When: Wednesday morning shortly after 11:15 a.m.
Earlier this week, the Bowery Boogie excitedly heralded the arrival of countdown clocks on the Bleecker St. platforms at the Broadway/Lafayette station complex. The clocks along the 6 line, long covered by the MTA, were turned on at the entrances this past week, and I found myself at the station heading down to the City Hall area on Wednesday morning. While most of the countdown clocks were functional, one seemed out of place, and I snapped the above photo.
As you can see from the picture, the customer information board toward the south end of the downtown platform is aligned in a rather amusing direction. Instead of facing the platform so that folks at either end can see it, the clock is facing out toward the track and in toward a blue plywood wall. Unless you’re standing in the few feet of space in between the board and the track, the clock is all but invisible to the rest of the station. In other words, this particular countdown clock isn’t particularly useful.

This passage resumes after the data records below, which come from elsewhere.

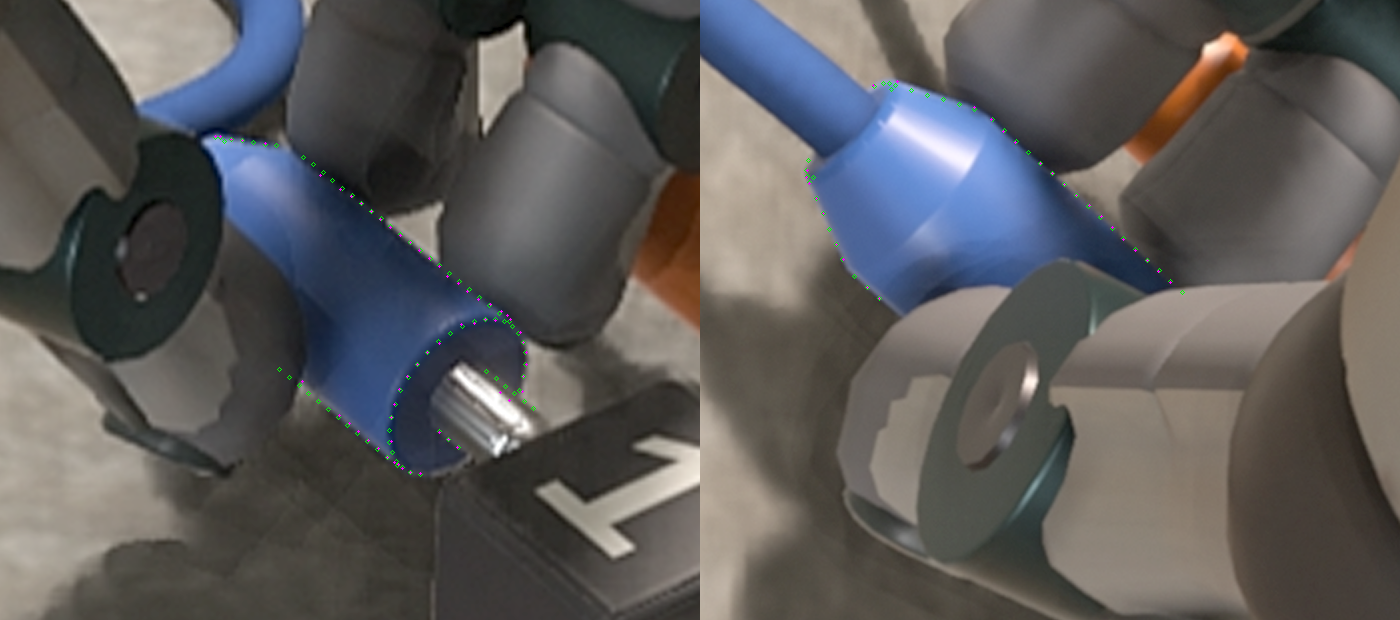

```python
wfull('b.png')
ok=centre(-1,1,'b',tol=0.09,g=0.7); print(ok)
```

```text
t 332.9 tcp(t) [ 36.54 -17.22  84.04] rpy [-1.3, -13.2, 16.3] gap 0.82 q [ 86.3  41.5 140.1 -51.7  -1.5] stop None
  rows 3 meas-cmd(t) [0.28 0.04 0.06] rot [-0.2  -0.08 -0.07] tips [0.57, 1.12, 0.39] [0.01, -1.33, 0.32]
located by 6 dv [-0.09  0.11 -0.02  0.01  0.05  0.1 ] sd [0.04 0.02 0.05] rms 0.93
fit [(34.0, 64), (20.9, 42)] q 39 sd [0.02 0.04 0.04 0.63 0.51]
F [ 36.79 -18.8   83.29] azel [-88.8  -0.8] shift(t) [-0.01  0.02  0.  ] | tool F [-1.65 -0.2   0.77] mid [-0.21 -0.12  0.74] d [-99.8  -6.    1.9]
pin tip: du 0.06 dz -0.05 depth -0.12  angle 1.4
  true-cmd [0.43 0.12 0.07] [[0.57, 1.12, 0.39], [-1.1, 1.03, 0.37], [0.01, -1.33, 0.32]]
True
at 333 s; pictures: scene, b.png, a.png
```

The MTA has struggled with these clocks at certain stations. A few at 72nd St. and Broadway were obscured by emergency exit signs and low-hanging pipes. Others have faced walls while some have been placed awkwardly near station entrances. By and large, the new system is a success, but now and then, something wrong sticks out like a sore thumb. Why this board was installed in such a strange fashion when the blue plywood has a cutout for it in the first place will remain a mystery until someone comes to realign it.